We’ve learned the hard way that following that rhythm disconnects you from yourself. This industry carries a certain pressure, things move fast, visibility shifts quickly, and there’s always the underlying reality that opportunities like distribution or production support can disappear just as fast. You can feel present one day and invisible the next.

Now we move differently. Our decisions are never based on one perspective alone, they go through all of us. And that sometimes leads to mistakes, but that’s part of the process. It’s how we learn, adjust, and refine the way we move forward.

We pay more attention to timing, to energy, and to whether something feels right before committing to it. We leave space intentionally. Because we realised that if we lose the sensitivity that drives what we do, then everything becomes flat.

So instead of chasing consistency, we try to stay authentic. And that naturally creates its own rhythm.

Have you ever had to pause, slow down, or rethink Sentaku for the sake of your mental health?

Yes. And it wasn’t a choice, it was necessary. There were moments when everything became too dense, with too many layers and too many expectations, internally and externally. Slowing down wasn’t about stepping away from Sentaku, it was about protecting what it stands for. We needed to create distance to see clearly again, and every time we did, we came back with something more grounded and precise.

Sometimes the only way to move forward is to stop forcing movement. And the time we took also allowed us to go deeper, and the next release is a good example of that. It took us almost a year to finish, and it carries a more intimate side of Sentaku. Each project feels like an evolution, like revealing a deeper part of ourselves.

What’s a silent struggle of running a label that people rarely talk about?

The constant need to hold everything together while navigating your own internal fluctuations. From the outside, it can look fluid: events, releases, visuals. But underneath, there’s continuous adjustment.

And there’s also something very human in it, the tendency to compare, to look at others, and to question your own pace or direction. Learning to stay focused on your own path without getting lost in that noise is a challenge in itself.

At the same time, you balance friendships and decisions. You make calls that affect people you care about. You carry doubts while still needing to move forward. And not everything can be shared. There’s a part of this that stays internal, between us, and that’s probably the quietest weight.

How do you deal with moments of uncertainty, financial, creative, or emotional, while still needing to lead?

It's an ongoing process. We don’t try to resolve everything instantly. We talk, we question, we challenge each other. A lot of it happens internally, like aligning our individual visions into something that still feels coherent for the label.

Uncertainty doesn’t disappear, but it becomes easier to navigate when it’s shared. And when clarity is missing, we come back to something simple: does this still feel true to what we’re building together? If yes, we move forward from there.

What part of running a label has surprised you the most, in a way you weren’t prepared for?

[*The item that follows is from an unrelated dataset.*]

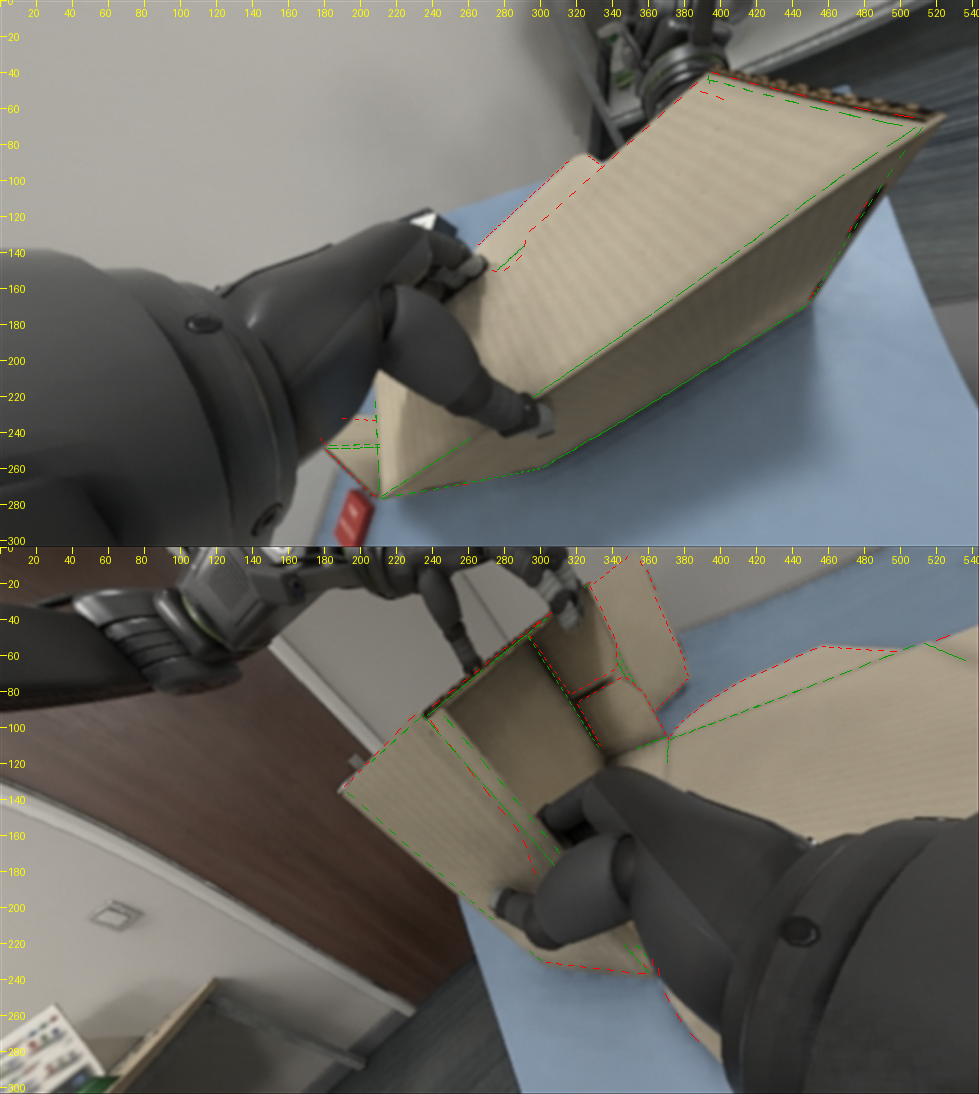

How much of it depends on factors you can’t control. We thought we could shape things more directly, plan, structure, and anticipate.

But reality brings its own variables like delays in pressing plants, technical issues, and unexpected shifts that slow things down or redirect the process entirely. A lot of what defines the journey happens outside of what you can predict.

And that requires patience, flexibility, and trust. That level of letting go wasn’t something we anticipated.

How has Sentaku changed you as a person, beyond music and business?

It made us more attentive. To people, to energy, to what sits beneath the surface.

It taught us to be patient with each other, but also to be honest when something doesn’t feel right. To protect what we’re building without closing ourselves off.

It also reshaped the way we relate to time: less urgency, more intention.

Sentaku didn’t just evolve as a project. It changed the way we move, think, and connect. And in many ways, it’s still doing that.